I think there are many problems with what is known as “Evidence Based Medicine” (not least being the influence of vested interests such as Pharmaceutical companies on the production of “evidence”), and there is an interesting consideration of some of the issues in the BMJ. The paragraph on patients with multi-morbidity ie patients who are suffering from more than one chronic ailment at the same time caught my attention.
as the population ages and the prevalence of chronic degenerative diseases increases, the patient with a single condition that maps unproblematically to a single evidence based guideline is becoming a rarity. Even when primary studies were designed to include participants with multiple conditions, applying their findings to patients with particular comorbidities remains problematic. Multimorbidity (a single condition only in name) affects every person differently and seems to defy efforts to produce or apply objective scores, metrics, interventions, or guidelines.
Both the first and the last sentences of that paragraph really strike me.
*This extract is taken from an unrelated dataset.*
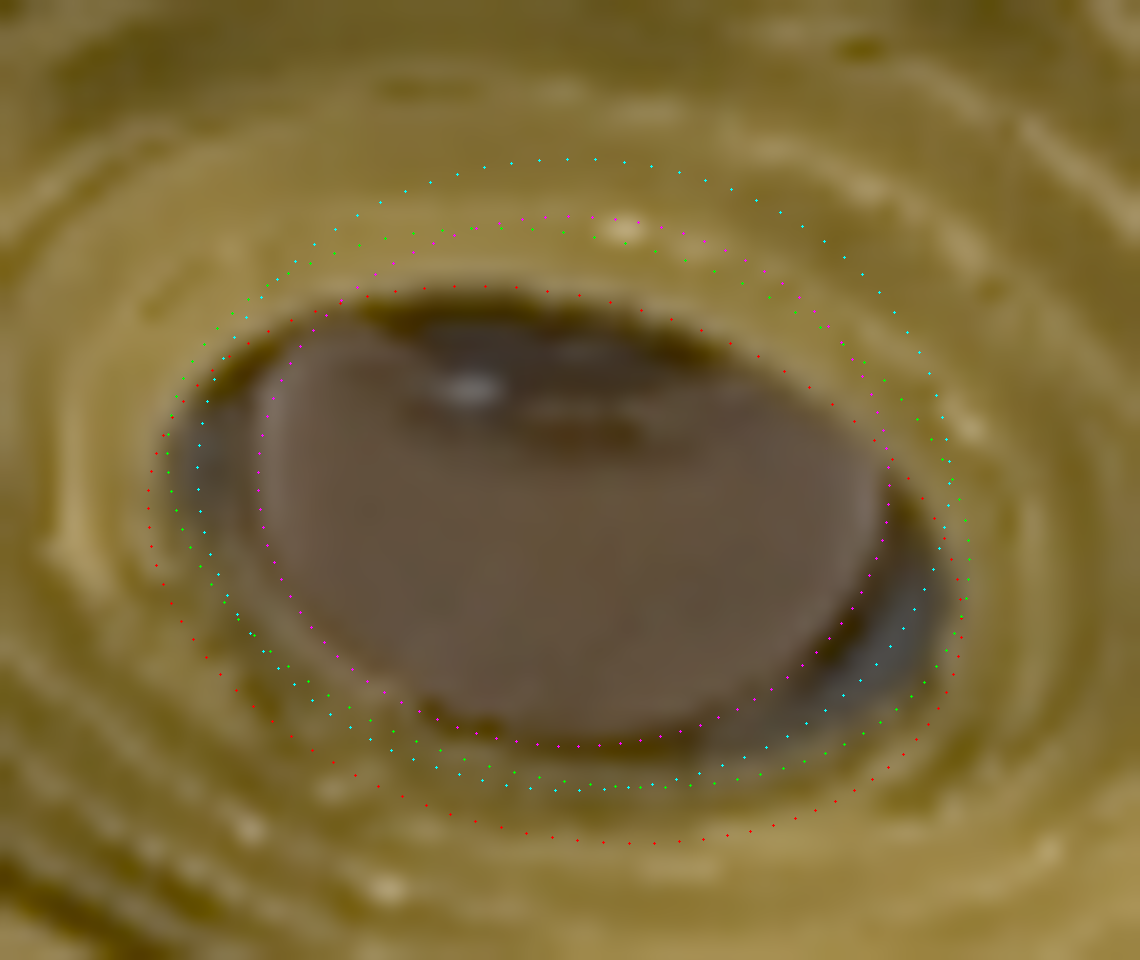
“the patient with a single condition that maps unproblematically to a single evidence based guideline is becoming a rarity” – really? Who actually “maps unproblematically” to a guideline? No wonder they say it is becoming a rarity. Was it ever not so? Every single human being is unique. Each one of us has a unique genetic code, is born in a particular place at a particular time and lives a unique life, full of specific life events, challenges, difficulties, opportunities. Each of us tells an utterly unique life story when we sit with a doctor. That story is influenced by the past which is still active within us, and by our values, beliefs, preferences, our sensitivities, our coping strategies and our personal priorities. Biologically each of us is an open, dynamic system. We are continuously being influenced by, and are influencing, the environments in which we live. We never stay the same. At each stage of life we have different bodies and different minds from what we had before and we live in a world which previously never existed. If you’ve ever sat in a consulting room day after day, with patient after patient, you’d know that mapping individuals unproblematically onto guidelines is a fantasy.
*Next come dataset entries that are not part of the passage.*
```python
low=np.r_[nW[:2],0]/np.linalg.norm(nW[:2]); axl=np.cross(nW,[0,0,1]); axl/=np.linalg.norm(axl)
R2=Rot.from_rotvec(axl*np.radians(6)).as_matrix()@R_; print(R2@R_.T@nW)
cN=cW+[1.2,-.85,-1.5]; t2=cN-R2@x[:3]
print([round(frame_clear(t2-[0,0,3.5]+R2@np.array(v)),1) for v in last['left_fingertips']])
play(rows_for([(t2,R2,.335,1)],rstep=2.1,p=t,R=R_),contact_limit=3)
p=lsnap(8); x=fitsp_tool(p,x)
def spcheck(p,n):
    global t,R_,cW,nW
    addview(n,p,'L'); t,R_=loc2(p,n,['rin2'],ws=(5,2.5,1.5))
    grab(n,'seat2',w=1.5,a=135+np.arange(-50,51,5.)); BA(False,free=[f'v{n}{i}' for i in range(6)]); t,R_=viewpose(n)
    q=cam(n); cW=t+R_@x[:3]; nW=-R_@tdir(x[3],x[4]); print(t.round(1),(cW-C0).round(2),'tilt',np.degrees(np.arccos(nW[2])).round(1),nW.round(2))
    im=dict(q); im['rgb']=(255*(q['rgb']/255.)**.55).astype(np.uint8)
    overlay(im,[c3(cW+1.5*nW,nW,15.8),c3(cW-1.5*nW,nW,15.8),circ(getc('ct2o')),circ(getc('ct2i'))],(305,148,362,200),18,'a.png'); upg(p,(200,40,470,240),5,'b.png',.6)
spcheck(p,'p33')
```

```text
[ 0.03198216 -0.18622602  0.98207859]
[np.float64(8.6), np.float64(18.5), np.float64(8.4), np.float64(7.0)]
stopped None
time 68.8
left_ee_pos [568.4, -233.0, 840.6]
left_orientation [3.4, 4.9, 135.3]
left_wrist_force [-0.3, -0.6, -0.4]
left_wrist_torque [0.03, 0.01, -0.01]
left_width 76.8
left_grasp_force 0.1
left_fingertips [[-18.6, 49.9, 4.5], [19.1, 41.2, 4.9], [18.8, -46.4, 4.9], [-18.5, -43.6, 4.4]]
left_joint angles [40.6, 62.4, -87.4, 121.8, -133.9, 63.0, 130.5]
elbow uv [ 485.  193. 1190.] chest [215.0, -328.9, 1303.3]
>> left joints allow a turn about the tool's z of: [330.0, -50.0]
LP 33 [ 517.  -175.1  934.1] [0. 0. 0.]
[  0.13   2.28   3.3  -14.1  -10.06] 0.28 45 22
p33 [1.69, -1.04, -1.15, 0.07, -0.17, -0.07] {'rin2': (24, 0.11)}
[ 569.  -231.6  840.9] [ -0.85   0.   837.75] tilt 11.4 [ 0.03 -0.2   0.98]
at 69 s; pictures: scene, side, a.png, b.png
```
“Multimorbidity (a single condition only in name) affects every person differently and seems to defy efforts to produce or apply objective scores, metrics, interventions, or guidelines” Even the most diehard statistics fans know this one. The more conditions a person has, the more difficult it is to predict how things are going to go, which treatments are going to work well for them, and which are going to do them harm. It’s worth remembering that there is no evidence for polypharmacy. Anywhere. The truth is individuals are so unique that even those with a single diagnosis will not experience the same course of the disease, will not get the same results from the same treatments, and will not experience the same particular side-effects or harms. The problems which are highlighted in the situation of multimorbidity still exist in situations where a single disease has been diagnosed. The problems multiply for sure, but there isn’t a situation where they don’t exist.
Sometimes I think there is only one “best” evidence base when treating a person, and that is the ongoing, careful, humble, consideration and understanding of what this person is experiencing. Whatever treatment is given, only this patient’s unique experience is the final arbiter of its usefulness. Not some statistics-oriented guideline produced by a non-clinician who will never have any interaction with this patient.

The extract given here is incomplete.